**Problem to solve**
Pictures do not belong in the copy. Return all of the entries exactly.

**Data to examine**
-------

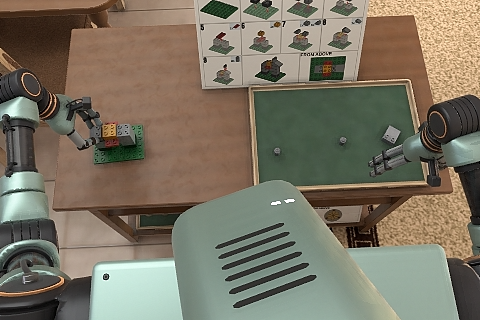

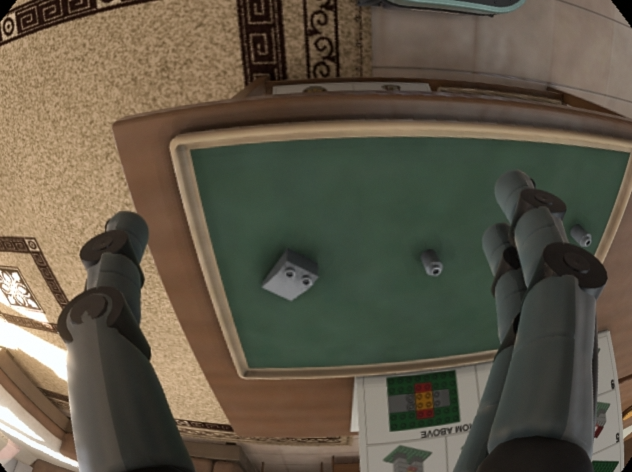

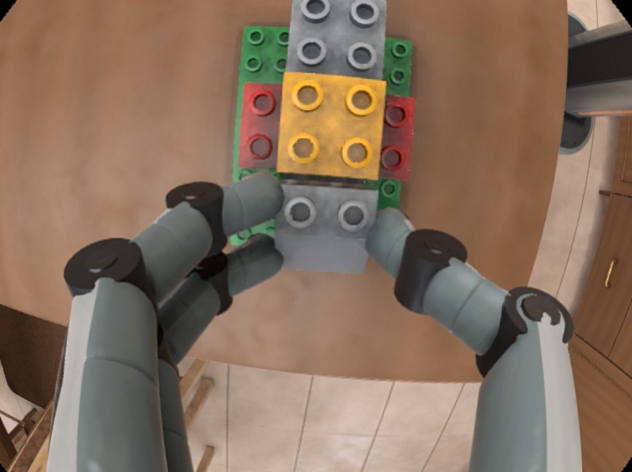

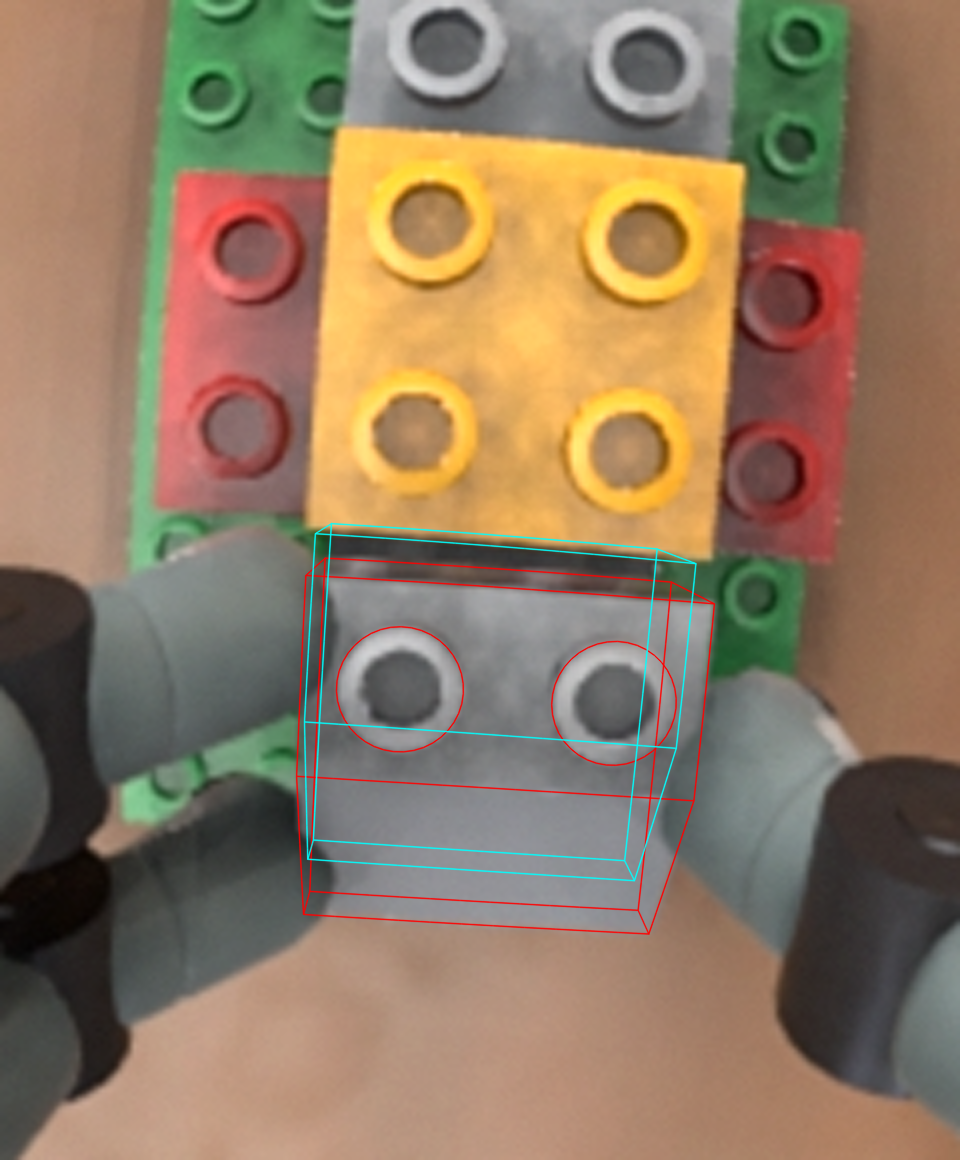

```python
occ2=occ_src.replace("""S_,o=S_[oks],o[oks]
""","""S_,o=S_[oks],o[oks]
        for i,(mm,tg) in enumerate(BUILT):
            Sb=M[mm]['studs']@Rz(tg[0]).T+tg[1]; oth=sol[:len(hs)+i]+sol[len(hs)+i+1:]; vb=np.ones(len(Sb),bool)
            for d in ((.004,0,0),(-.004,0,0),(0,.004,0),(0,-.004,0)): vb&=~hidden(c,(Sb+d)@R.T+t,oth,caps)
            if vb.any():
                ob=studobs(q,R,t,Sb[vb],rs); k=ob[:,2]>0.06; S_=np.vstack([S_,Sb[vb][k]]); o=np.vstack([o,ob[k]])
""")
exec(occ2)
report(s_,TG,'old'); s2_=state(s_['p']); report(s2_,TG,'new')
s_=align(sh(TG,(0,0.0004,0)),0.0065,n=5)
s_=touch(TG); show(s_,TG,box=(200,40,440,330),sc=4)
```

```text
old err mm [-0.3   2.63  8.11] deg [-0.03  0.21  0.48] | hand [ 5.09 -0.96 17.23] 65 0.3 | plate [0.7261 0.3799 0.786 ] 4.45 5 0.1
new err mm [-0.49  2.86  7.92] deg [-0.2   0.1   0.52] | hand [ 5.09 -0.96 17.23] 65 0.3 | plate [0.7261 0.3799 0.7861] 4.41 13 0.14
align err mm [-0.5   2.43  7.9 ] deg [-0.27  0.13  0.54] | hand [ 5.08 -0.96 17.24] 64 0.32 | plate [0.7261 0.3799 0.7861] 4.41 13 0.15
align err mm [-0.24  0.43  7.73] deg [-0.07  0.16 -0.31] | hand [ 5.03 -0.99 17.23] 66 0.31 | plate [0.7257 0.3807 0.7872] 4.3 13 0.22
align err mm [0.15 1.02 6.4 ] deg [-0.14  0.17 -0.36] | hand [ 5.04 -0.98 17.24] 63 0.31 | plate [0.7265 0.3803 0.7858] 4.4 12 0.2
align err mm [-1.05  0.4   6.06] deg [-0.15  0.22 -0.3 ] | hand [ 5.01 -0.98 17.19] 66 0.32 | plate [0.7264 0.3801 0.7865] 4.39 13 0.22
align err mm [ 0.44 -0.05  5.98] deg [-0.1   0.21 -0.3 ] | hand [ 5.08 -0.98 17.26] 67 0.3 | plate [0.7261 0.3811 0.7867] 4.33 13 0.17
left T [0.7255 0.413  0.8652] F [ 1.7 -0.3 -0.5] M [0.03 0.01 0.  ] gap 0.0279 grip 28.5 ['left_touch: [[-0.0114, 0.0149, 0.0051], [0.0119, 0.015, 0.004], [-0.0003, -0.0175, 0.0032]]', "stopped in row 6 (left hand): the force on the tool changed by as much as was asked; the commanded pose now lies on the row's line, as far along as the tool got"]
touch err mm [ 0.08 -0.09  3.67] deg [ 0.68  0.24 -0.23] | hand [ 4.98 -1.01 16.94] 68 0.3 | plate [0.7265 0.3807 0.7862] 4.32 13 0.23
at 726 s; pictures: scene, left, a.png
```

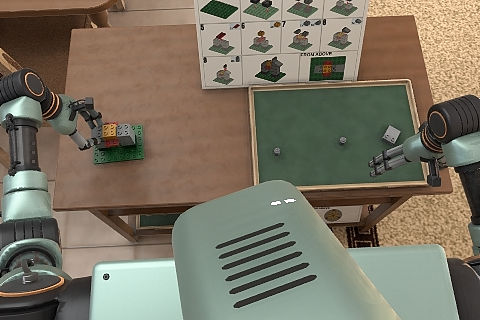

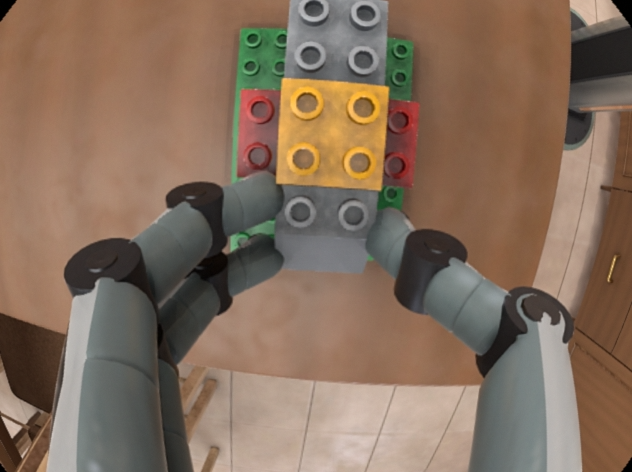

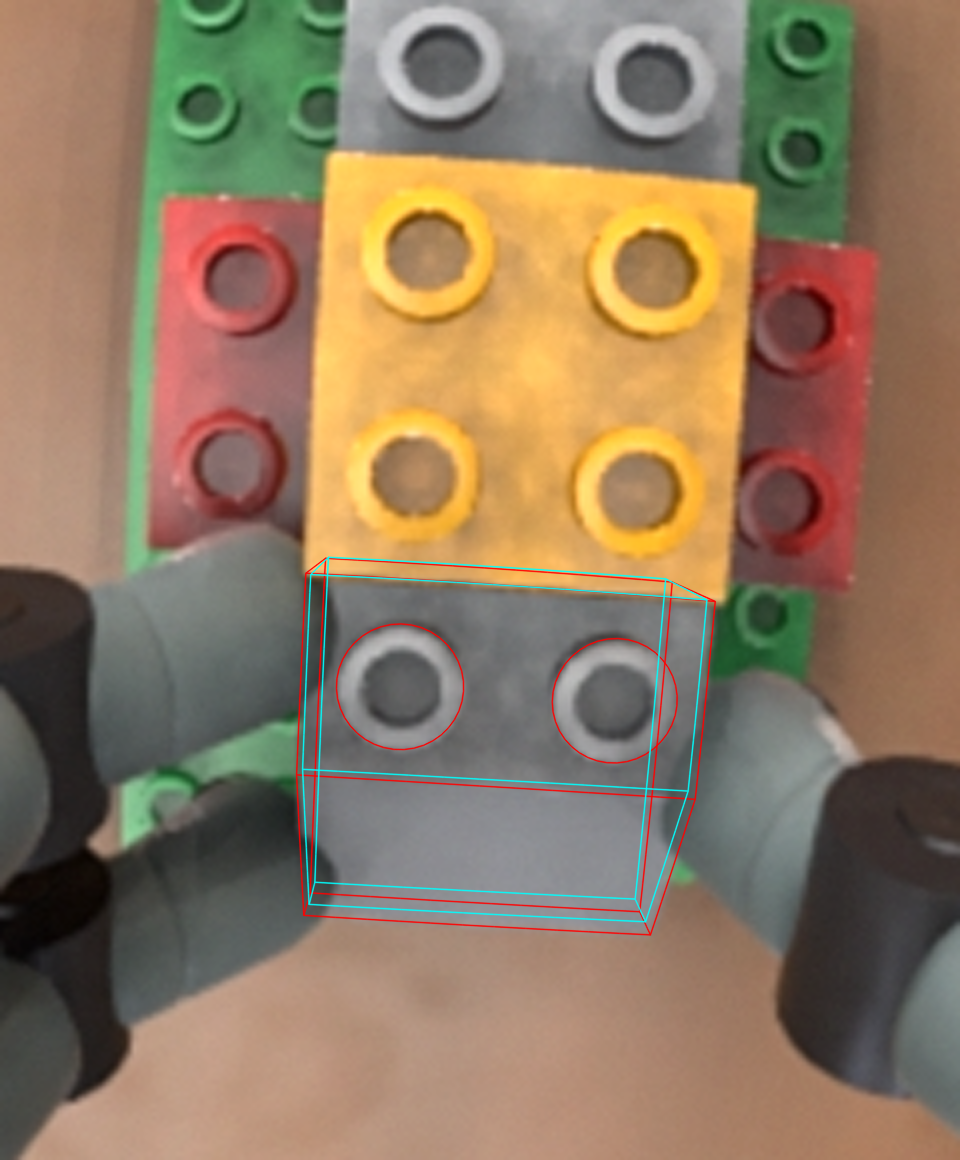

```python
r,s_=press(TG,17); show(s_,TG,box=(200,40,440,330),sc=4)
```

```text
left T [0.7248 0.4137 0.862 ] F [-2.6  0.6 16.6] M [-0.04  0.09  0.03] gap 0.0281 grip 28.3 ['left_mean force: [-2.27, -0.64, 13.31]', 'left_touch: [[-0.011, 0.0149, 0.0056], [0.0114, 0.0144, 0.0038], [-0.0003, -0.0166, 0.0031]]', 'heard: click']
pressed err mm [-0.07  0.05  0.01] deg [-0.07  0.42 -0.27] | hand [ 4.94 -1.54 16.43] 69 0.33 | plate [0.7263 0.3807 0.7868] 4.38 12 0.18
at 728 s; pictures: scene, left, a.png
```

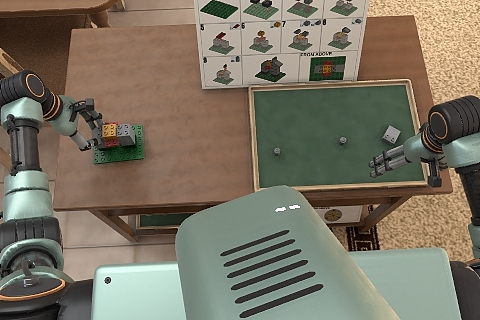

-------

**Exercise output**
```python
occ2=occ_src.replace("""S_,o=S_[oks],o[oks]
""","""S_,o=S_[oks],o[oks]
        for i,(mm,tg) in enumerate(BUILT):
            Sb=M[mm]['studs']@Rz(tg[0]).T+tg[1]; oth=sol[:len(hs)+i]+sol[len(hs)+i+1:]; vb=np.ones(len(Sb),bool)
            for d in ((.004,0,0),(-.004,0,0),(0,.004,0),(0,-.004,0)): vb&=~hidden(c,(Sb+d)@R.T+t,oth,caps)
            if vb.any():
                ob=studobs(q,R,t,Sb[vb],rs); k=ob[:,2]>0.06; S_=np.vstack([S_,Sb[vb][k]]); o=np.vstack([o,ob[k]])
""")
exec(occ2)
report(s_,TG,'old'); s2_=state(s_['p']); report(s2_,TG,'new')
s_=align(sh(TG,(0,0.0004,0)),0.0065,n=5)
s_=touch(TG); show(s_,TG,box=(200,40,440,330),sc=4)
```

```text
old err mm [-0.3   2.63  8.11] deg [-0.03  0.21  0.48] | hand [ 5.09 -0.96 17.23] 65 0.3 | plate [0.7261 0.3799 0.786 ] 4.45 5 0.1
new err mm [-0.49  2.86  7.92] deg [-0.2   0.1   0.52] | hand [ 5.09 -0.96 17.23] 65 0.3 | plate [0.7261 0.3799 0.7861] 4.41 13 0.14
align err mm [-0.5   2.43  7.9 ] deg [-0.27  0.13  0.54] | hand [ 5.08 -0.96 17.24] 64 0.32 | plate [0.7261 0.3799 0.7861] 4.41 13 0.15
align err mm [-0.24  0.43  7.73] deg [-0.07  0.16 -0.31] | hand [ 5.03 -0.99 17.23] 66 0.31 | plate [0.7257 0.3807 0.7872] 4.3 13 0.22
align err mm [0.15 1.02 6.4 ] deg [-0.14  0.17 -0.36] | hand [ 5.04 -0.98 17.24] 63 0.31 | plate [0.7265 0.3803 0.7858] 4.4 12 0.2
align err mm [-1.05  0.4   6.06] deg [-0.15  0.22 -0.3 ] | hand [ 5.01 -0.98 17.19] 66 0.32 | plate [0.7264 0.3801 0.7865] 4.39 13 0.22
align err mm [ 0.44 -0.05  5.98] deg [-0.1   0.21 -0.3 ] | hand [ 5.08 -0.98 17.26] 67 0.3 | plate [0.7261 0.3811 0.7867] 4.33 13 0.17
left T [0.7255 0.413  0.8652] F [ 1.7 -0.3 -0.5] M [0.03 0.01 0.  ] gap 0.0279 grip 28.5 ['left_touch: [[-0.0114, 0.0149, 0.0051], [0.0119, 0.015, 0.004], [-0.0003, -0.0175, 0.0032]]', "stopped in row 6 (left hand): the force on the tool changed by as much as was asked; the commanded pose now lies on the row's line, as far along as the tool got"]
touch err mm [ 0.08 -0.09  3.67] deg [ 0.68  0.24 -0.23] | hand [ 4.98 -1.01 16.94] 68 0.3 | plate [0.7265 0.3807 0.7862] 4.32 13 0.23
at 726 s; pictures: scene, left, a.png
```




```python
r,s_=press(TG,17); show(s_,TG,box=(200,40,440,330),sc=4)
```

```text
left T [0.7248 0.4137 0.862 ] F [-2.6  0.6 16.6] M [-0.04  0.09  0.03] gap 0.0281 grip 28.3 ['left_mean force: [-2.27, -0.64, 13.31]', 'left_touch: [[-0.011, 0.0149, 0.0056], [0.0114, 0.0144, 0.0038], [-0.0003, -0.0166, 0.0031]]', 'heard: click']
pressed err mm [-0.07  0.05  0.01] deg [-0.07  0.42 -0.27] | hand [ 4.94 -1.54 16.43] 69 0.33 | plate [0.7263 0.3807 0.7868] 4.38 12 0.18
at 728 s; pictures: scene, left, a.png
```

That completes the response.